Re: [isabelle] Proving with Indexed Sums



Am Dienstag, den 11.12.2012, 10:49 -0200 schrieb Alfio Martini:
> Dear  Isabelle Users,
> 
> I wonder if there is a better way to express the summations below in
> Isabelle/HOL/Isar (I might think there is).

I assume you want to try different ways to write down your lemma.
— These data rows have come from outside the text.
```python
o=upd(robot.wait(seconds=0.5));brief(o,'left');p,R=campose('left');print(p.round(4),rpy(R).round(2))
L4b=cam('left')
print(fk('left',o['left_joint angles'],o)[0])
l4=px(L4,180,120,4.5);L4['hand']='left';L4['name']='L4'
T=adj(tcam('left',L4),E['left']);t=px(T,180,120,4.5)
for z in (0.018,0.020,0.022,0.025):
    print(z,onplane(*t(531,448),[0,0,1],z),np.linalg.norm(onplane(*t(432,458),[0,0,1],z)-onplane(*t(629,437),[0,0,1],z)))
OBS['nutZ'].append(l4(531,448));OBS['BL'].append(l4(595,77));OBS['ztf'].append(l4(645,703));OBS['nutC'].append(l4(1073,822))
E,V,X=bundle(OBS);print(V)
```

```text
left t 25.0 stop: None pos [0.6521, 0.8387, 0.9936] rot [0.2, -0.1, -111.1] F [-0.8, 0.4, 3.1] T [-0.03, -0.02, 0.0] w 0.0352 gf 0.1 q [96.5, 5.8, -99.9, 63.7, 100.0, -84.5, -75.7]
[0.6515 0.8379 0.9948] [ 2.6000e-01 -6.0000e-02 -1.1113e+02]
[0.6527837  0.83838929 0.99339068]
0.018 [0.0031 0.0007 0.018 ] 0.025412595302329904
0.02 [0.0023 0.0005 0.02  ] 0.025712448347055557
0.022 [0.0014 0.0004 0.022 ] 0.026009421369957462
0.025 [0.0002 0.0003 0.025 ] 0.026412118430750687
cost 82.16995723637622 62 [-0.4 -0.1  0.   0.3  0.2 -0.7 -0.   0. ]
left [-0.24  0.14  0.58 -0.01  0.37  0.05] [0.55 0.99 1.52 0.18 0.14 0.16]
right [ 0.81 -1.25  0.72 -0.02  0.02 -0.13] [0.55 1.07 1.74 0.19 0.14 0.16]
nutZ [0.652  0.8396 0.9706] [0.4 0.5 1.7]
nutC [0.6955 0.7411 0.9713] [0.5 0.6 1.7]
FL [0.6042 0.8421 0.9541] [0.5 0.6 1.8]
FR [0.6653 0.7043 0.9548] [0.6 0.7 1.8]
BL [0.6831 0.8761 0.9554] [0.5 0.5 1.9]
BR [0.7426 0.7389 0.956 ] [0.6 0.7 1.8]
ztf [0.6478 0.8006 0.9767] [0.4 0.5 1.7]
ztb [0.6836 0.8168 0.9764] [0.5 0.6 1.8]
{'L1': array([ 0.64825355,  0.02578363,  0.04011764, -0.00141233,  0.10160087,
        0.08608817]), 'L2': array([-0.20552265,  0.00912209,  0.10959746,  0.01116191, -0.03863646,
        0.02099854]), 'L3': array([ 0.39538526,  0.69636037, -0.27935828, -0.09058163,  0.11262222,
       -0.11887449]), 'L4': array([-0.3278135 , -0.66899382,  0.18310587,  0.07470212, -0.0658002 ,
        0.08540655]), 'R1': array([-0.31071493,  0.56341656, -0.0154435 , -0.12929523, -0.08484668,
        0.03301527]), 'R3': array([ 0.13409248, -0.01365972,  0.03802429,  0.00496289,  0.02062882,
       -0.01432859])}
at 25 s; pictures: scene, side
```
If you
just need Gauss summation there are a couple of lemmas in Set_Interval
(gauss_sum and arith_sums_general), just use
  find_theorems setsum "_ * _"  .

> In particular, I do not get why the first two theorems express the subgoals
> in term of the "lowest" level
> terms "setsum" and "op" while the third one thankfully not.

First "∑j=0..n. 2*j" is just a different syntax for "∑j∈{0..n}. 2*j" the
proof methods in Isabelle do not see any difference. So sum_pattern01
and sum_pattern02 are exactly the same theorems.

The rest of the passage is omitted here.